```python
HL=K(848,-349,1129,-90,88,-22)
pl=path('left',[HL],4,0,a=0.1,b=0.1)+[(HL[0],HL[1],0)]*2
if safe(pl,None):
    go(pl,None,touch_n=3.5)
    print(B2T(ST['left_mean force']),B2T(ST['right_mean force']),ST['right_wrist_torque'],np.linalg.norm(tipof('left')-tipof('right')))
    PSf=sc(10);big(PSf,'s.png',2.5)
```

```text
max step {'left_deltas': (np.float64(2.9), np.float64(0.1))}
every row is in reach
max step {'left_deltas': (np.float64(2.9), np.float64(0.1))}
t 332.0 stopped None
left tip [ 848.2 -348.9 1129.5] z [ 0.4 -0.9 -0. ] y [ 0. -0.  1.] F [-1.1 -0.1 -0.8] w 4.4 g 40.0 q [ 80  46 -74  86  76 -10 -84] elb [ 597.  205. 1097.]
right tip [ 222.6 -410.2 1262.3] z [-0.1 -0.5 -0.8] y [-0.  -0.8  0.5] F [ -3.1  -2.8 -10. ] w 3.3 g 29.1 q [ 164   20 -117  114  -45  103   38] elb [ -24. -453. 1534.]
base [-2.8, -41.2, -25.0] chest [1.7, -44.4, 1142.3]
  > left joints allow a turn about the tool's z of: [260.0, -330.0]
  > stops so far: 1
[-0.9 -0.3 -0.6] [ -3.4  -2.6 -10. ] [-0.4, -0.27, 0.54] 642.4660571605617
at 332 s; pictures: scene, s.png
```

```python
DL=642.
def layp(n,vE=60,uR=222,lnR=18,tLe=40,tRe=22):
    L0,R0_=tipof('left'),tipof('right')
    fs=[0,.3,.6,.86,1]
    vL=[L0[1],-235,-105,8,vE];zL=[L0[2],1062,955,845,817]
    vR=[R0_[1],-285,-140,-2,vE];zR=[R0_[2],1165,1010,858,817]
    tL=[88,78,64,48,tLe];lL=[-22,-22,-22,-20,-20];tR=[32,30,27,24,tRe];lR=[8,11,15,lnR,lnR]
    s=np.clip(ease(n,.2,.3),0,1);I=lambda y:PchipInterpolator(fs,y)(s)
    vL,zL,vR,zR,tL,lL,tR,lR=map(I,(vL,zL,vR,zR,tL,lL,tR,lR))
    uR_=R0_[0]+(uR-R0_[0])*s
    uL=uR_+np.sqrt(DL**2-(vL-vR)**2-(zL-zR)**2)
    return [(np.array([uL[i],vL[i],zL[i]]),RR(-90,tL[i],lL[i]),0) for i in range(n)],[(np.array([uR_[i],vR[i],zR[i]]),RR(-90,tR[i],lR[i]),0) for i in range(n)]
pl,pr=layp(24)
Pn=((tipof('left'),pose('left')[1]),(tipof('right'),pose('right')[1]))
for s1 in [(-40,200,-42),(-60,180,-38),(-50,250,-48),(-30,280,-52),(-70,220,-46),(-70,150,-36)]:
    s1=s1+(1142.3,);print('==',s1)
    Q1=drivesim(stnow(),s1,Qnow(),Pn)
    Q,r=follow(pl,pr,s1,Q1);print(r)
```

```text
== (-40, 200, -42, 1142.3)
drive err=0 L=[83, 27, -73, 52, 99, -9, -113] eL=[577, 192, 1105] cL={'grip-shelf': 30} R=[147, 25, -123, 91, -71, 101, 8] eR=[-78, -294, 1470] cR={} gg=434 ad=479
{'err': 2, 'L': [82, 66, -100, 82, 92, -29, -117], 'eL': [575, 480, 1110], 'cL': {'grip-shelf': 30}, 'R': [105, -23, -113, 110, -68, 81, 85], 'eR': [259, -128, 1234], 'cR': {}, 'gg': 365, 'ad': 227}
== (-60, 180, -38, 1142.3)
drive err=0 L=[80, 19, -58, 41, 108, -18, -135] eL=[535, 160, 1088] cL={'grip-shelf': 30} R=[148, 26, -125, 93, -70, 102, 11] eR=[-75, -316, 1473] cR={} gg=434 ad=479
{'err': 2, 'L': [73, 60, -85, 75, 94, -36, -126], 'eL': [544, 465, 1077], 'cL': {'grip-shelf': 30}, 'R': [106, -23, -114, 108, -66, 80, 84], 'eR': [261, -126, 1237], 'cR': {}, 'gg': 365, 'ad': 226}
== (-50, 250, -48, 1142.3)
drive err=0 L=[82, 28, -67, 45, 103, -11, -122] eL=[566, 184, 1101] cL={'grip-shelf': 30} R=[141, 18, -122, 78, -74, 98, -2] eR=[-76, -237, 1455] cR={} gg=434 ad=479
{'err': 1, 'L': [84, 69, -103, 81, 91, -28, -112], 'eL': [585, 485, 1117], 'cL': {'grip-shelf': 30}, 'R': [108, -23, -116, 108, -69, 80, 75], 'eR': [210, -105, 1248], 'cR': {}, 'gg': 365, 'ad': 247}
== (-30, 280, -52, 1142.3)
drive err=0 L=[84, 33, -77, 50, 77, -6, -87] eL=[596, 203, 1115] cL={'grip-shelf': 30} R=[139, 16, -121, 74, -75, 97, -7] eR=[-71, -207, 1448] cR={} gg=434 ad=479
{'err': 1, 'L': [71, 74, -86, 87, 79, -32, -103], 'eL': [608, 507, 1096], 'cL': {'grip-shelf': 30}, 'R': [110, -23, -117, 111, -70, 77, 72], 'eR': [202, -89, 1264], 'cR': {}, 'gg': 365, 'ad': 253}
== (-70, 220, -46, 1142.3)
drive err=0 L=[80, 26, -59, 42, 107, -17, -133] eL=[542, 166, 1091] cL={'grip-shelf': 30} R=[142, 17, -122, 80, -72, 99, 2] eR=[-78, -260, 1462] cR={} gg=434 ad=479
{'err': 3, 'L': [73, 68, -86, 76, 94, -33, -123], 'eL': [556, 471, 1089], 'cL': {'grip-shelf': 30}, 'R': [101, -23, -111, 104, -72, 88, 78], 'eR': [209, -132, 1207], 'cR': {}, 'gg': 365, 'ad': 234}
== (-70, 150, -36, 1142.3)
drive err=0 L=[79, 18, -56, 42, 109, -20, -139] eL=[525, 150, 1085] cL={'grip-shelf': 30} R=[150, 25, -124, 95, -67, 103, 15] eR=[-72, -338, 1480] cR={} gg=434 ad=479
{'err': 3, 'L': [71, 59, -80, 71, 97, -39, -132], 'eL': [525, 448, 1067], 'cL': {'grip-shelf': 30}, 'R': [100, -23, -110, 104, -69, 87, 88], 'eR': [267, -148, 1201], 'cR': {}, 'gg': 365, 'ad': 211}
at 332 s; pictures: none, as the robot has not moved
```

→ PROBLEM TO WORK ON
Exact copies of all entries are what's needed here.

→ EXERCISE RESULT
```python
HL=K(848,-349,1129,-90,88,-22)
pl=path('left',[HL],4,0,a=0.1,b=0.1)+[(HL[0],HL[1],0)]*2
if safe(pl,None):
    go(pl,None,touch_n=3.5)
    print(B2T(ST['left_mean force']),B2T(ST['right_mean force']),ST['right_wrist_torque'],np.linalg.norm(tipof('left')-tipof('right')))
    PSf=sc(10);big(PSf,'s.png',2.5)
```

```text
max step {'left_deltas': (np.float64(2.9), np.float64(0.1))}
every row is in reach
max step {'left_deltas': (np.float64(2.9), np.float64(0.1))}
t 332.0 stopped None
left tip [ 848.2 -348.9 1129.5] z [ 0.4 -0.9 -0. ] y [ 0. -0.  1.] F [-1.1 -0.1 -0.8] w 4.4 g 40.0 q [ 80  46 -74  86  76 -10 -84] elb [ 597.  205. 1097.]
right tip [ 222.6 -410.2 1262.3] z [-0.1 -0.5 -0.8] y [-0.  -0.8  0.5] F [ -3.1  -2.8 -10. ] w 3.3 g 29.1 q [ 164   20 -117  114  -45  103   38] elb [ -24. -453. 1534.]
base [-2.8, -41.2, -25.0] chest [1.7, -44.4, 1142.3]
  > left joints allow a turn about the tool's z of: [260.0, -330.0]
  > stops so far: 1
[-0.9 -0.3 -0.6] [ -3.4  -2.6 -10. ] [-0.4, -0.27, 0.54] 642.4660571605617
at 332 s; pictures: scene, s.png
```

```python
DL=642.
def layp(n,vE=60,uR=222,lnR=18,tLe=40,tRe=22):
    L0,R0_=tipof('left'),tipof('right')
    fs=[0,.3,.6,.86,1]
    vL=[L0[1],-235,-105,8,vE];zL=[L0[2],1062,955,845,817]
    vR=[R0_[1],-285,-140,-2,vE];zR=[R0_[2],1165,1010,858,817]
    tL=[88,78,64,48,tLe];lL=[-22,-22,-22,-20,-20];tR=[32,30,27,24,tRe];lR=[8,11,15,lnR,lnR]
    s=np.clip(ease(n,.2,.3),0,1);I=lambda y:PchipInterpolator(fs,y)(s)
    vL,zL,vR,zR,tL,lL,tR,lR=map(I,(vL,zL,vR,zR,tL,lL,tR,lR))
    uR_=R0_[0]+(uR-R0_[0])*s
    uL=uR_+np.sqrt(DL**2-(vL-vR)**2-(zL-zR)**2)
    return [(np.array([uL[i],vL[i],zL[i]]),RR(-90,tL[i],lL[i]),0) for i in range(n)],[(np.array([uR_[i],vR[i],zR[i]]),RR(-90,tR[i],lR[i]),0) for i in range(n)]
pl,pr=layp(24)
Pn=((tipof('left'),pose('left')[1]),(tipof('right'),pose('right')[1]))
for s1 in [(-40,200,-42),(-60,180,-38),(-50,250,-48),(-30,280,-52),(-70,220,-46),(-70,150,-36)]:
    s1=s1+(1142.3,);print('==',s1)
    Q1=drivesim(stnow(),s1,Qnow(),Pn)
    Q,r=follow(pl,pr,s1,Q1);print(r)
```

```text
== (-40, 200, -42, 1142.3)
drive err=0 L=[83, 27, -73, 52, 99, -9, -113] eL=[577, 192, 1105] cL={'grip-shelf': 30} R=[147, 25, -123, 91, -71, 101, 8] eR=[-78, -294, 1470] cR={} gg=434 ad=479
{'err': 2, 'L': [82, 66, -100, 82, 92, -29, -117], 'eL': [575, 480, 1110], 'cL': {'grip-shelf': 30}, 'R': [105, -23, -113, 110, -68, 81, 85], 'eR': [259, -128, 1234], 'cR': {}, 'gg': 365, 'ad': 227}
== (-60, 180, -38, 1142.3)
drive err=0 L=[80, 19, -58, 41, 108, -18, -135] eL=[535, 160, 1088] cL={'grip-shelf': 30} R=[148, 26, -125, 93, -70, 102, 11] eR=[-75, -316, 1473] cR={} gg=434 ad=479
{'err': 2, 'L': [73, 60, -85, 75, 94, -36, -126], 'eL': [544, 465, 1077], 'cL': {'grip-shelf': 30}, 'R': [106, -23, -114, 108, -66, 80, 84], 'eR': [261, -126, 1237], 'cR': {}, 'gg': 365, 'ad': 226}
== (-50, 250, -48, 1142.3)
drive err=0 L=[82, 28, -67, 45, 103, -11, -122] eL=[566, 184, 1101] cL={'grip-shelf': 30} R=[141, 18, -122, 78, -74, 98, -2] eR=[-76, -237, 1455] cR={} gg=434 ad=479
{'err': 1, 'L': [84, 69, -103, 81, 91, -28, -112], 'eL': [585, 485, 1117], 'cL': {'grip-shelf': 30}, 'R': [108, -23, -116, 108, -69, 80, 75], 'eR': [210, -105, 1248], 'cR': {}, 'gg': 365, 'ad': 247}
== (-30, 280, -52, 1142.3)
drive err=0 L=[84, 33, -77, 50, 77, -6, -87] eL=[596, 203, 1115] cL={'grip-shelf': 30} R=[139, 16, -121, 74, -75, 97, -7] eR=[-71, -207, 1448] cR={} gg=434 ad=479
{'err': 1, 'L': [71, 74, -86, 87, 79, -32, -103], 'eL': [608, 507, 1096], 'cL': {'grip-shelf': 30}, 'R': [110, -23, -117, 111, -70, 77, 72], 'eR': [202, -89, 1264], 'cR': {}, 'gg': 365, 'ad': 253}
== (-70, 220, -46, 1142.3)
drive err=0 L=[80, 26, -59, 42, 107, -17, -133] eL=[542, 166, 1091] cL={'grip-shelf': 30} R=[142, 17, -122, 80, -72, 99, 2] eR=[-78, -260, 1462] cR={} gg=434 ad=479
{'err': 3, 'L': [73, 68, -86, 76, 94, -33, -123], 'eL': [556, 471, 1089], 'cL': {'grip-shelf': 30}, 'R': [101, -23, -111, 104, -72, 88, 78], 'eR': [209, -132, 1207], 'cR': {}, 'gg': 365, 'ad': 234}
== (-70, 150, -36, 1142.3)
drive err=0 L=[79, 18, -56, 42, 109, -20, -139] eL=[525, 150, 1085] cL={'grip-shelf': 30} R=[150, 25, -124, 95, -67, 103, 15] eR=[-72, -338, 1480] cR={} gg=434 ad=479
{'err': 3, 'L': [71, 59, -80, 71, 97, -39, -132], 'eL': [525, 448, 1067], 'cL': {'grip-shelf': 30}, 'R': [100, -23, -110, 104, -69, 87, 88], 'eR': [267, -148, 1201], 'cR': {}, 'gg': 365, 'ad': 211}
at 332 s; pictures: none, as the robot has not moved
```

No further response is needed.